Replaces everything after the enacting clause. Creates the Investing in Illinois Works Tax Credit Act. Provides that each owner or operator, as defined in the Illinois Hazardous Materials Workforce Training Act, may apply for a credit against withholding payments due under the Illinois Income Tax Act for each member of its skilled and trained workforce who is also a qualifying graduate. Provides limitations on the credit. Creates the Access to Apprenticeship Act. Provides that no preapprenticeship or apprenticeship program may require a recommendation from a union member or any other person as a condition of acceptance. Amends the Illinois Administrative Procedure Act and the Illinois Income Tax Act to make conforming changes. Creates the Illinois Hazardous Workforce Materials Training Act. Requires workers at high hazard facilities to obtain minimum approved safety training, provided by the Occupational and Safety Health Administration, and to file a certificate of completion with the Department of Labor. Contains enforcement provisions. Provides that the Act does not apply to any owner or operator that has an executed national or local labor agreement in effect pertaining to the performance of construction work at a given facility or site under the terms of the agreement. Requires applicable apprenticeship and training programs, approved by and registered with the U.S. Department of Labor's Office of Apprenticeship, providing minimum approved safety training for workers in high hazard facilities and contractors employing workers at high hazard facilities to file an annual report with the Department and the Illinois Works Review Panel. Provides that an owner or operator who violates the requirements of the Act shall be subject to a minimum civil penalty of $10,000 for each violation. Requires all moneys received by the Department as fees and civil penalties under the Act to be deposited into the Illinois Works Fund to be used to recruit, prescreen, and provide preapprenticeship skills training. Contains other provisions. Effective January 1, 2022.

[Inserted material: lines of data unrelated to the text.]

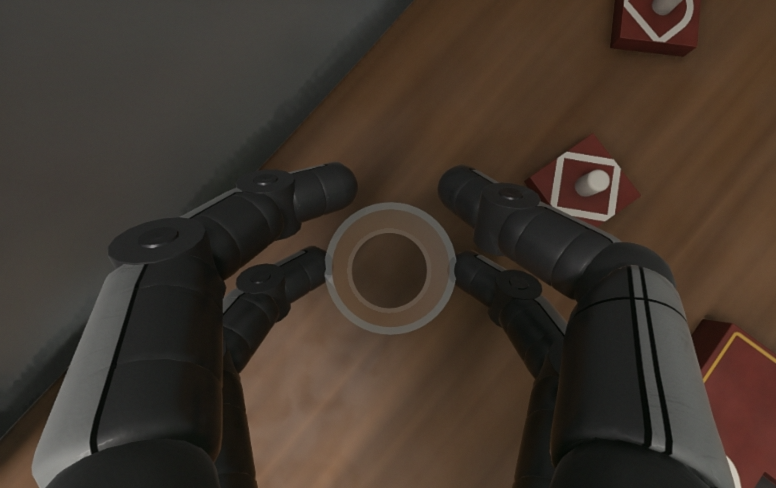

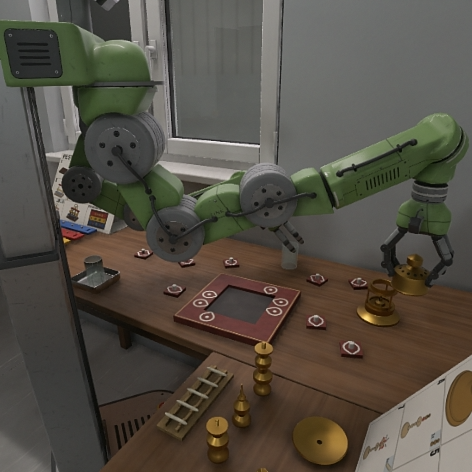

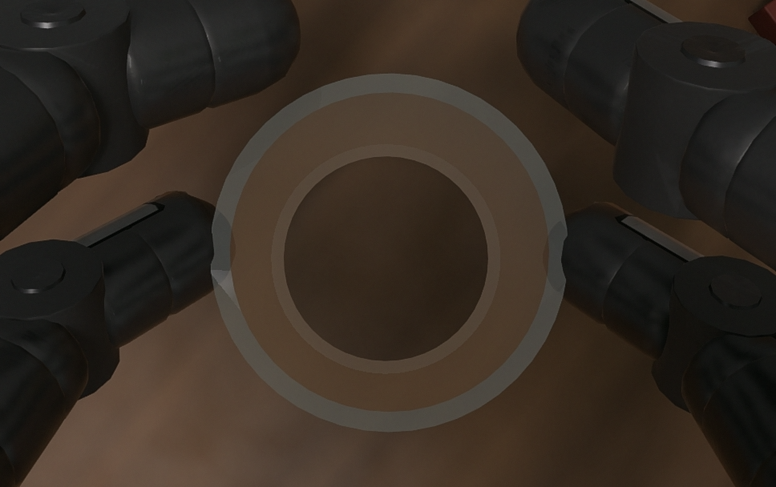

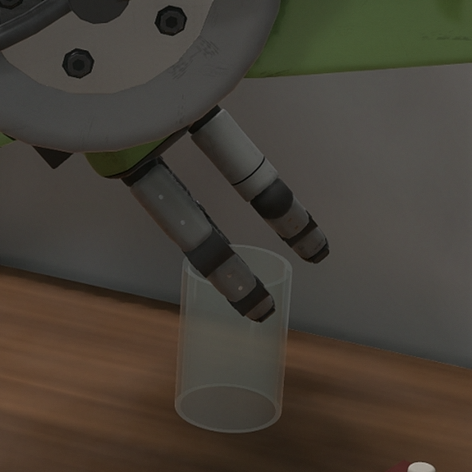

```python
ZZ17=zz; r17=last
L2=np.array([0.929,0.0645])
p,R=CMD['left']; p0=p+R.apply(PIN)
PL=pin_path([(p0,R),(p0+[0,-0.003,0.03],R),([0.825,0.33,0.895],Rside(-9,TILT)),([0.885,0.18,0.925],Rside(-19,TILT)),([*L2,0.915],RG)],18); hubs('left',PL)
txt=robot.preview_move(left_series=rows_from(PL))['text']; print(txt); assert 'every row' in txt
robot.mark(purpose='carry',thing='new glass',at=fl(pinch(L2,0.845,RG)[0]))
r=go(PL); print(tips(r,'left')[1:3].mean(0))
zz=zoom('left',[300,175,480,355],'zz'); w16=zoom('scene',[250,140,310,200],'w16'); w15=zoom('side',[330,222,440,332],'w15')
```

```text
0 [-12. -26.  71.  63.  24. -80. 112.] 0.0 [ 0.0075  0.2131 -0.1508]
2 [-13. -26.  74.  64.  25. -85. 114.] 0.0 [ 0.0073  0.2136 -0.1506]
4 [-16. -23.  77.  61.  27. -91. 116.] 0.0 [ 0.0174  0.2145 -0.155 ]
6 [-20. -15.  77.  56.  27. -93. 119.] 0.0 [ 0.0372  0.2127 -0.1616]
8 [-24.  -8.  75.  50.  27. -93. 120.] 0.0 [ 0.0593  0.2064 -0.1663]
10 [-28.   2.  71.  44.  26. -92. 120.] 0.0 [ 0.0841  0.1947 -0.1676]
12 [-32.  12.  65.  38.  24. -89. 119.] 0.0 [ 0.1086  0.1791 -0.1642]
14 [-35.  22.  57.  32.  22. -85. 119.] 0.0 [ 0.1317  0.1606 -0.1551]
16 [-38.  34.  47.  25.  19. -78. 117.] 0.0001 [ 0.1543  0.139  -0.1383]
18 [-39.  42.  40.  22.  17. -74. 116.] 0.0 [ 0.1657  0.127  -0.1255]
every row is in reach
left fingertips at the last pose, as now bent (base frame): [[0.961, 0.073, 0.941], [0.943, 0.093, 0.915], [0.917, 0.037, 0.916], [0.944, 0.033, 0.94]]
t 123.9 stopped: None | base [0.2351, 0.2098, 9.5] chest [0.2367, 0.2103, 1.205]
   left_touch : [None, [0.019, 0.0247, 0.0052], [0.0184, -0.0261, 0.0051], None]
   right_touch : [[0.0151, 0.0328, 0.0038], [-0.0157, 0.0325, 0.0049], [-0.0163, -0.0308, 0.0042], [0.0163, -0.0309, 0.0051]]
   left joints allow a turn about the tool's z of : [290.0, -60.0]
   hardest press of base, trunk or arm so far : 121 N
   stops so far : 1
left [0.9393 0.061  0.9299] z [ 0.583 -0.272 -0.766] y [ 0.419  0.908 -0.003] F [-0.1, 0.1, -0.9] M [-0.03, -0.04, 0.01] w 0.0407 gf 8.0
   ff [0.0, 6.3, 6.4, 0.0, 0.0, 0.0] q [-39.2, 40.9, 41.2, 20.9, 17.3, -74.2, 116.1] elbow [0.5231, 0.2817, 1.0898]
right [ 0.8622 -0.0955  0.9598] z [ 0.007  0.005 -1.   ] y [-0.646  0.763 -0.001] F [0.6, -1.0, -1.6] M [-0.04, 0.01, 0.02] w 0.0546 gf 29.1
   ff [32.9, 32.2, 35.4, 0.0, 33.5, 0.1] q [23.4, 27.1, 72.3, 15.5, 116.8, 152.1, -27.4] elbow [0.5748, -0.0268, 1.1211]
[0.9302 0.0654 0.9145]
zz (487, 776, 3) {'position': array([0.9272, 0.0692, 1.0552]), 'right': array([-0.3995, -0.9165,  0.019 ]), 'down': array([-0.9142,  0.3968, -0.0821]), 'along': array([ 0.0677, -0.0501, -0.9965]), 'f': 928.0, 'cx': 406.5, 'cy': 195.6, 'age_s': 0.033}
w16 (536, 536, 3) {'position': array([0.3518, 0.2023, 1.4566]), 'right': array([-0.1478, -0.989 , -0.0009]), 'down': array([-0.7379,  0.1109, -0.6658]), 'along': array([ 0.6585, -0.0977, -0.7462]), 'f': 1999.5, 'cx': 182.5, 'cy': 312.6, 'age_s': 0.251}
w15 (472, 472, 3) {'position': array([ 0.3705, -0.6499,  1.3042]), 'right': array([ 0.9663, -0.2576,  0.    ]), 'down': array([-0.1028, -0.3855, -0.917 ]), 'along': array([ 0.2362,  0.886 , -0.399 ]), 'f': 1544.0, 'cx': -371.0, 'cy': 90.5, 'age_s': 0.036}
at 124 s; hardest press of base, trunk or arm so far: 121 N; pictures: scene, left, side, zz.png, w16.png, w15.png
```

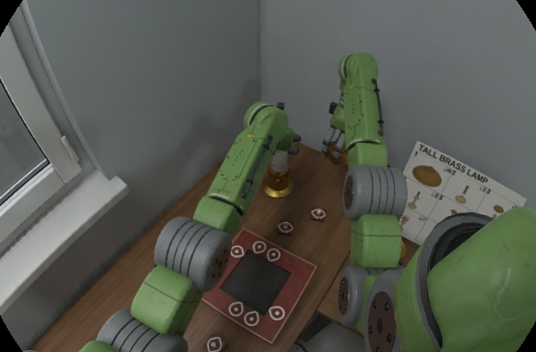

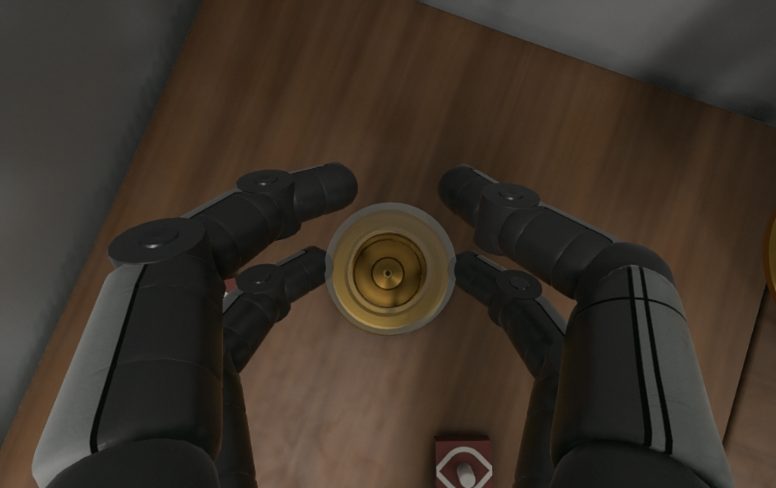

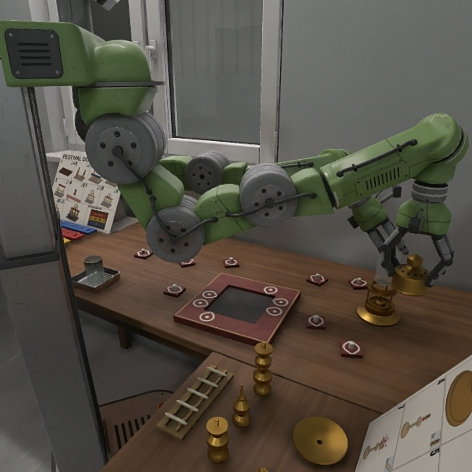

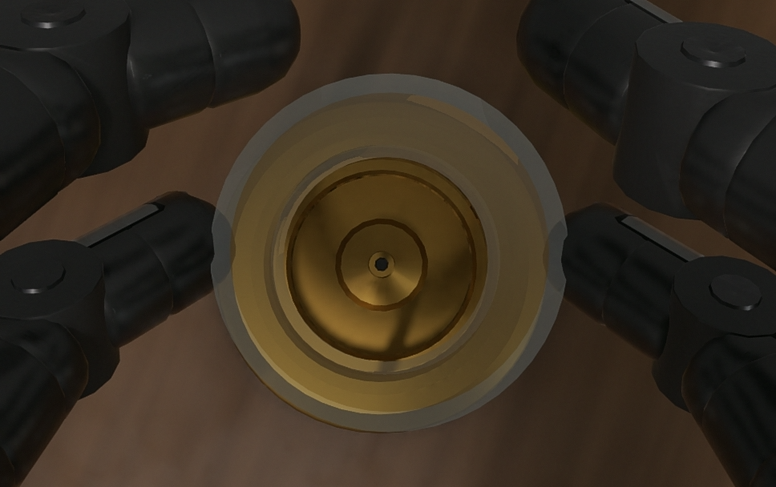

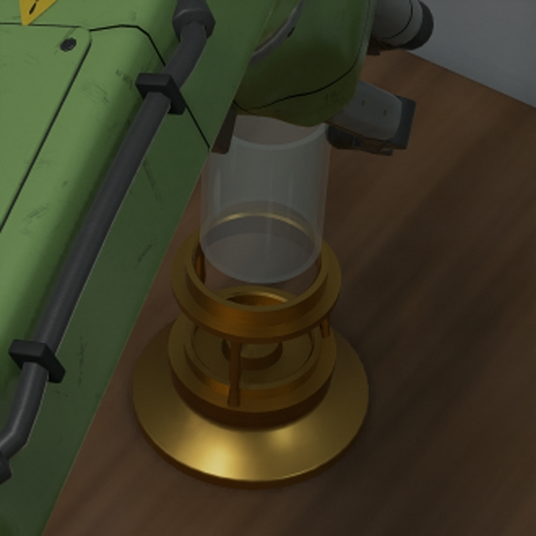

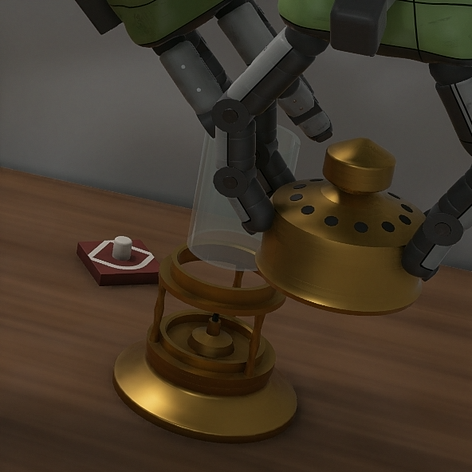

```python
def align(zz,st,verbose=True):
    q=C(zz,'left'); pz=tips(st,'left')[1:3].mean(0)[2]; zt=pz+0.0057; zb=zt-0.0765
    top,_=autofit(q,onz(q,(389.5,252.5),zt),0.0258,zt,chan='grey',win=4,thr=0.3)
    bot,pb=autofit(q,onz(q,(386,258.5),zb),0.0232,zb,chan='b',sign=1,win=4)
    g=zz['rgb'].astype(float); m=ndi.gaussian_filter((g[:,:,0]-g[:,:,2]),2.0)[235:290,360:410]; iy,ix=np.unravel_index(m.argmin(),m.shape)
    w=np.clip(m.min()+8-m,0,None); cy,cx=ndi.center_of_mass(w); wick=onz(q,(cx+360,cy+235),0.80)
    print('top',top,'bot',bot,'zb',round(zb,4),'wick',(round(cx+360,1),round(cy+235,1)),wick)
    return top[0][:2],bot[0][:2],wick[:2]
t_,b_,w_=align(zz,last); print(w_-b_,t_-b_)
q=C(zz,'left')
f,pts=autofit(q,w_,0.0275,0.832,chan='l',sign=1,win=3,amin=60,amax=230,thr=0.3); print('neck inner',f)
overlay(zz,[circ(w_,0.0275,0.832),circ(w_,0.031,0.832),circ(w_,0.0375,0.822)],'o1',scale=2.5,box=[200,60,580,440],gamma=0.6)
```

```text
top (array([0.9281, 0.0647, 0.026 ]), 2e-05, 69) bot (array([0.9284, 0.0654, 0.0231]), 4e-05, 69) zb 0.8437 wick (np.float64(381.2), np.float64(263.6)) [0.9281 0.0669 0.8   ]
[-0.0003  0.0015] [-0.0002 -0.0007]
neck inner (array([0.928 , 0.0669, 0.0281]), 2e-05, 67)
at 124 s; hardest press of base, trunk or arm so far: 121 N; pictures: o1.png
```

House Floor Amendment No. 2 Replaces everything after the enacting clause with the provisions of House Amendment No. 1 with the following changes. In provisions creating the Investing in Illinois Works Tax Credit Act, makes changes to provisions concerning definitions. Provides that each owner or operator may claim an amount equal to $2,500 (rather than may apply for a credit up to 45% of qualified wages paid) against a tax imposed under specified provisions of the Illinois Income Tax Act for each member of its skilled and trained workforce who is also a qualifying graduate. Contains provisions regarding the application process for the credit. Provides that the credit shall not be awarded more than an aggregate of $20,000,000 in total tax credits. Contains provisions regarding penalties and recapture. Makes other changes. In provisions creating the Illinois Hazardous Workforce Materials Training Act, provides that the Illinois Department of Labor (rather than the Attorney General's Workers Rights Bureau, in conjunction with the Department) must certify that an emergency warrants noncompliance with the Act. Makes other changes. In provisions amending the Illinois Income Tax Act, removes changes to the reporting periods upon which the amount computed for maximum credit is based. Makes other changes. Effective January 1, 2022.
Fiscal Note, House Floor Amendment No. 2 (Dept. of Labor)
There is no fiscal impact to the Department of Labor by the Illinois Works Tax Credit Act and the amendments to the Illinois Income Tax Act. The fiscal impact to the Department of Labor by the Illinois Hazardous Materials Workforce Training Act is estimated as follows: 3 Labor Conciliators (salary, benefits, and expenses): $179,917.93 each; 1 Information Services Specialist (salary, benefits, and expenses): $155,960.06; Total Department of Labor fiscal impact: $695,713.85.
State Debt Impact Note, House Floor Amendment No. 2 (Government Forecasting & Accountability)
HB 3437, as amended by House Amendment 2, would not change the amount of authorization for any type of State-issued bond, and, therefore, would not affect the level of State indebtedness.